Monday, March 19, 2018

Terry meets Julie, Waterloo Station, every Friday night

Weeds are my speciality. Other people may major in roses or gladioli or even alpine perennials but I do weeds.

Our garden consists principally of fruit trees, ivy and weeds. In good Mediterranean fashion we have a lot of bare earth but keeping it bare is a year round job. Rather than imagining that I am exterminating Martians as I hoe, (which I don't think has any relation to the word pair of hoeing and twerking), I amuse myself by listening to things on some wonderful, noise reducing, earphones that I bought from Amazon a couple of Black Fridays ago.

My listening fare varies but I often download Documentos, a documentary programme, from the radio. I like the Selector too, a weekly bilingual update on New British Music. There are also a couple of language learning podcasts that I generally listen to each week. I sometimes listen as I cook too but gardening is favourite.
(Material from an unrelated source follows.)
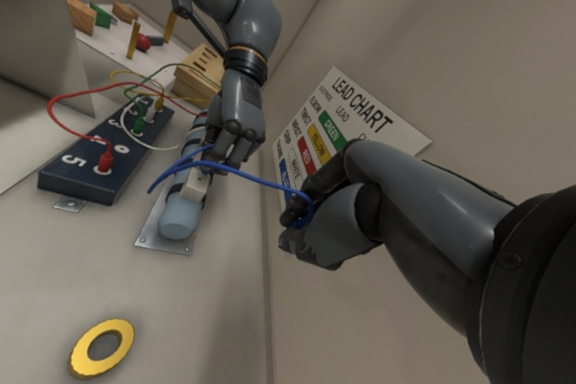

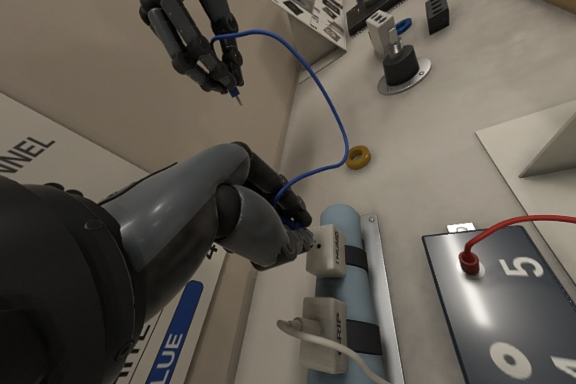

Today I was listening to Notes in Spanish. I've mentioned Ben and Marina's podcast before. I usually enjoy them though, sometimes, when they are clearing the junk from the house to clear space in their minds, talking about mindfulness or about the time tyranny of Spotify I do find myself rather shouting at the recordings. Today though they were talking about how younger people now use their phones all the time. I thought it was verging on paradoxical that I was listening on my own phone but as I don't see the point of Instagram and I guffaw when people post pictures of the food they are just about to eat in restaurants I suspect I am a long way from OPPA - old person phone addiction. The Ben and Marina idea that someone would use their Instagram or Facebook account to photograph the shirts they were considering buying and then ask their Facebook friends or Instagram followers for help seemed like an interesting idea in a sort of Orwellian or Huxleyian way. A real time virtual community.

There were a lot of weeds. I'd listened to B&M a couple of times so I went back to the Documentos programme that I'd downloaded on Saturday about the development of the Plazas Mayores in Spain. If you've been to Valladolid or Madrid or Almagro or Salamanca or Chinchón or Cordoba or Alcaraz or Santiago and countless other places in Spain you'll know what I'm talking about. The plaza mayor is the main public square, usually surrounded by colonnades, right at the heart of so many cities and towns in the Spanish speaking world. Something that made me snigger slightly, a reminder of the fast pace of change in Spain, was that programme told me that the Catholic Monarchs decreed that, where there were no Town Halls, they had to be built in these main squares. That was a royal edict in 1480. The first planned main Square was built in Valladolid in 1562. Maybe I misunderstood some of the detail.

The programme talked about the development of these squares for markets, for jousts, declarations of faith related to the Inquisition and bullfights - basically as open public spaces for lots and lots of things. I well remember years ago arranging to meet Maggie under the clock in the Plaza Mayor in Salamanca and finding myself in company of tens of people who'd arranged something similiar with their family, friends, lovers or partners. I wondered then how many people had done the same thing on the same spot for centuries.

Well maybe they don't any more. Maybe now young people only talk on WhatsApp rather than over a drink at one of the cafes in the square. But then it struck me what they actually do. They do meet under the clock, though with lots of changes of plan announced via WhatsApp rather than just arriving at the agreed time. They then sit in the cafes but they don't actually talk. They write to the friends at the table, and to their wider network of friends via their phones until the battery goes phut and that's when they have to decide to go home or to go to another bar with lots of charging points!